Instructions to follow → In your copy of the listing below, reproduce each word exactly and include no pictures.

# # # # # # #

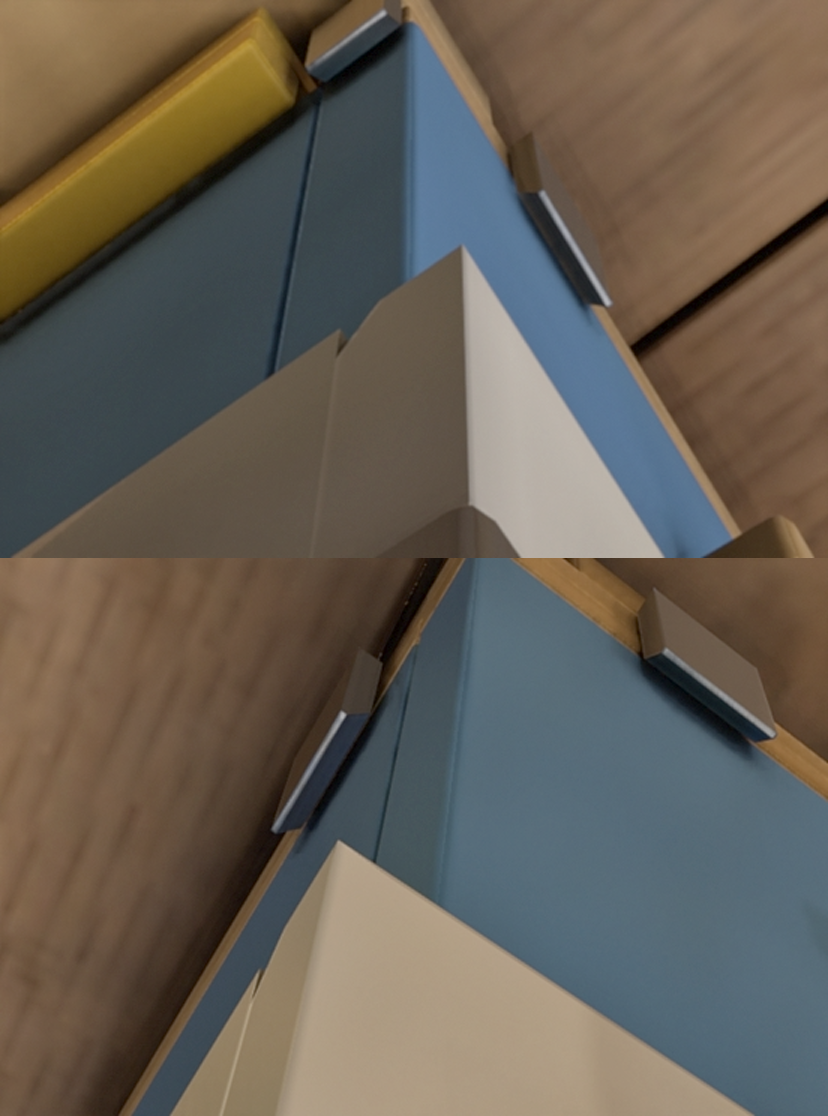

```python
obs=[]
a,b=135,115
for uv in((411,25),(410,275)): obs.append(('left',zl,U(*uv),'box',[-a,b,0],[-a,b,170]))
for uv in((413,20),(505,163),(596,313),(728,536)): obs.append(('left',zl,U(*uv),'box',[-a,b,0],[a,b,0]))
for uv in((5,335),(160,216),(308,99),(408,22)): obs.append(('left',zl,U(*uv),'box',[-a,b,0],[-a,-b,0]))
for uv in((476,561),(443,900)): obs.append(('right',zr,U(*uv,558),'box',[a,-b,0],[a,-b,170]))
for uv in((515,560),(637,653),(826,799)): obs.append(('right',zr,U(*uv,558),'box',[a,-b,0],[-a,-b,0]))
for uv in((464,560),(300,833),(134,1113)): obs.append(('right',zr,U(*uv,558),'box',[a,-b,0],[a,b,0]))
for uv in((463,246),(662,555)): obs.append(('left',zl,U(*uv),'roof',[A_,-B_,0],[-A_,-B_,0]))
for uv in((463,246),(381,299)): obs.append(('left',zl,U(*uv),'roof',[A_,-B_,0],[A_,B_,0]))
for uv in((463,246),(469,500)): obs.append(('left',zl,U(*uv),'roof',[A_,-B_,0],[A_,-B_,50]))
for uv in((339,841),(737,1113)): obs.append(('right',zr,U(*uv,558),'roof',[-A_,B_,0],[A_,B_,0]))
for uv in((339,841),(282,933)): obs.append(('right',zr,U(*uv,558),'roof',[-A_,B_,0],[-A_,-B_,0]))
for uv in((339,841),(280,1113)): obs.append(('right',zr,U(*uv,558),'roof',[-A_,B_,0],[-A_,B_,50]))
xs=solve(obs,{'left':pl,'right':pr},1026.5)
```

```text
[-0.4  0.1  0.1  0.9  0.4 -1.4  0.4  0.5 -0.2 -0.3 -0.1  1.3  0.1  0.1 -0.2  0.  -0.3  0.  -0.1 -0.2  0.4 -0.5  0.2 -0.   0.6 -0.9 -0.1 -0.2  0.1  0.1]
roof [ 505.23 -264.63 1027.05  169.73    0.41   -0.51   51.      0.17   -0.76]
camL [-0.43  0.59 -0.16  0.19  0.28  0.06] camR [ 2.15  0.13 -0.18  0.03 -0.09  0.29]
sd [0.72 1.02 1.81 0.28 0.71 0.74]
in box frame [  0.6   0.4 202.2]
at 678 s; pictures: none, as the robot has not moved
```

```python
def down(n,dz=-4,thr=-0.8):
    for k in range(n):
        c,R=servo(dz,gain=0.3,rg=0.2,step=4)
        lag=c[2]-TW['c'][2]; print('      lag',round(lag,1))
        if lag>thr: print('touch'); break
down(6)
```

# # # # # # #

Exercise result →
```python
obs=[]
a,b=135,115
for uv in((411,25),(410,275)): obs.append(('left',zl,U(*uv),'box',[-a,b,0],[-a,b,170]))
for uv in((413,20),(505,163),(596,313),(728,536)): obs.append(('left',zl,U(*uv),'box',[-a,b,0],[a,b,0]))
for uv in((5,335),(160,216),(308,99),(408,22)): obs.append(('left',zl,U(*uv),'box',[-a,b,0],[-a,-b,0]))
for uv in((476,561),(443,900)): obs.append(('right',zr,U(*uv,558),'box',[a,-b,0],[a,-b,170]))
for uv in((515,560),(637,653),(826,799)): obs.append(('right',zr,U(*uv,558),'box',[a,-b,0],[-a,-b,0]))
for uv in((464,560),(300,833),(134,1113)): obs.append(('right',zr,U(*uv,558),'box',[a,-b,0],[a,b,0]))
for uv in((463,246),(662,555)): obs.append(('left',zl,U(*uv),'roof',[A_,-B_,0],[-A_,-B_,0]))
for uv in((463,246),(381,299)): obs.append(('left',zl,U(*uv),'roof',[A_,-B_,0],[A_,B_,0]))
for uv in((463,246),(469,500)): obs.append(('left',zl,U(*uv),'roof',[A_,-B_,0],[A_,-B_,50]))
for uv in((339,841),(737,1113)): obs.append(('right',zr,U(*uv,558),'roof',[-A_,B_,0],[A_,B_,0]))
for uv in((339,841),(282,933)): obs.append(('right',zr,U(*uv,558),'roof',[-A_,B_,0],[-A_,-B_,0]))
for uv in((339,841),(280,1113)): obs.append(('right',zr,U(*uv,558),'roof',[-A_,B_,0],[-A_,B_,50]))
xs=solve(obs,{'left':pl,'right':pr},1026.5)
```

```text
[-0.4  0.1  0.1  0.9  0.4 -1.4  0.4  0.5 -0.2 -0.3 -0.1  1.3  0.1  0.1 -0.2  0.  -0.3  0.  -0.1 -0.2  0.4 -0.5  0.2 -0.   0.6 -0.9 -0.1 -0.2  0.1  0.1]
roof [ 505.23 -264.63 1027.05  169.73    0.41   -0.51   51.      0.17   -0.76]
camL [-0.43  0.59 -0.16  0.19  0.28  0.06] camR [ 2.15  0.13 -0.18  0.03 -0.09  0.29]
sd [0.72 1.02 1.81 0.28 0.71 0.74]
in box frame [  0.6   0.4 202.2]
at 678 s; pictures: none, as the robot has not moved
```

```python
def down(n,dz=-4,thr=-0.8):
    for k in range(n):
        c,R=servo(dz,gain=0.3,rg=0.2,step=4)
        lag=c[2]-TW['c'][2]; print('      lag',round(lag,1))
        if lag>thr: print('touch'); break
down(6)
```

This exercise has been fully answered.